Вполне уверенная, что граф поедет с ней, она была немало удивлена, узнав, что тот собирается ехать в Петербург только через месяц. Граф ссылался на разыгравшийся ревматизм, но настоящей причиной его задержки были скупые денежные средства. Никодим Никодимыч разыгрывал перед вдовой роль человека богатого, этакого покровителя, а в качестве обеспечения имел только щедрое воображение и желание выглядеть в свои семьдесят лет молодцом.

А дорога есть дорога. Там горничные, приживалки, лакеи, всех кормить надо, на постоялых дворах платить за постой, и роль богатого покровителя была не просто трудна – невозможна. Он решил ехать в сентябре, один, налегке – чудное путешествие и как раз к свадьбе. Никодим Никодимыч был вполне уверен в племяннике своем Василии Лядащеве.

В последний день августа тремя груженными до отказа каретами госпожа Рейгель двинулась в Петербург. Перед отъездом граф снабдил Веру Дмитриевну небольшой аккуратной посылочкой и письмом к Васеньке, в котором сообщал, что посылает отменные сухие груши, цветисто описывал прелести «подательницы сего» и истово завидовал счастию племянника «лицезреть лучшую из дщерей Венеровых».

По приезде в Петербург Вера Дмитриевна не смогла сразу назначить встречу Василию Лядащеву. Сквозняки постоялых дворов сделали свое дело – вдова жестоко простудилась. Немецкий лекарь уложил ее в постель с грелкой, компрессами и мешочками с сухой горчицей.

Только через неделю она встала от болезни и с ужасом посмотрела на себя в зеркало. Бледна, волосы сухие, нос распух. Такой не жениху себя показывать, а на воды ехать лечиться.
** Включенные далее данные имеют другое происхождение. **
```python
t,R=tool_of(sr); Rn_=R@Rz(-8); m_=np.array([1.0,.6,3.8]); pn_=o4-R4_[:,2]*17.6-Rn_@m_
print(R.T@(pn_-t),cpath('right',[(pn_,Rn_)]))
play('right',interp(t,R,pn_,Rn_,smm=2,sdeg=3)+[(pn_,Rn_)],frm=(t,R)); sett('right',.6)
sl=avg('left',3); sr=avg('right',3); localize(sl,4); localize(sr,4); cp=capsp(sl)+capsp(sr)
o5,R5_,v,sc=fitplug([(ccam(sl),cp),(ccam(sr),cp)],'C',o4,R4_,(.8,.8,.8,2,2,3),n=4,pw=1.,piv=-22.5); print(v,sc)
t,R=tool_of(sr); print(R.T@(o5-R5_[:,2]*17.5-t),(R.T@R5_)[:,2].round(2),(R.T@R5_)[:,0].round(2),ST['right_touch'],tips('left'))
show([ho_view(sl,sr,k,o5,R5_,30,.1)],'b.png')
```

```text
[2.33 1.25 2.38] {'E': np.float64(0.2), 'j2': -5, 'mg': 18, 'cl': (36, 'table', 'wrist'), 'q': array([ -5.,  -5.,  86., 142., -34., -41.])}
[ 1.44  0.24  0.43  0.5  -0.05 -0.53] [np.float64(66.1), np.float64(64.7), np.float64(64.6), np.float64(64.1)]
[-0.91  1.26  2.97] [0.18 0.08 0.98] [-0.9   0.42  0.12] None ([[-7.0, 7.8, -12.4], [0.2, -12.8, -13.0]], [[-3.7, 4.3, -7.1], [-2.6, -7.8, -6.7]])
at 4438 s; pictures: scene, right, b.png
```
В это время Вере Дмитриевне нанесла визит ее московская приятельница знатная боярыня Северьялова.

– Душка, что сделала с вами болезнь! Лечились, конечно, у немца? Я им давно не верю. Наши знахарки исправнее лечат, они душой за больного скорбят. Я помогу вам. Есть отличный русский лекарь, он же и парфюмер. Он вернет вам былую красоту.

Надо ли говорить, что госпожа Рейгель вошла в число жертв вредительских действий кучера Евстрата. Опробовав румяны и мази, составленные из «восточных компонентов», Вера Дмитриевна нашла, что вполне поправила свою внешность, и трепетной рукой написала надушенное письмо, где в подобающих выражениях передавала господину Лядащеву привет от дядюшки и сообщала, что ждет господина Лядащева завтра в полдень для передачи посылки.

А утром бедная женщина сидела перед зеркалом, сжав ладонями виски, и в немой оторопи рассматривала свое отражение. Оно было настолько страшным и неправдоподобным, что казалось шуткой злых сил, подменивших обычное зеркало кривым. Ужас, ужас…

Прибывшего в назначенный час Лядащева не приняли, посылку не отдали, а наградили еще одной душистой записочкой: извините, мол, и все такое… заходите через неделю.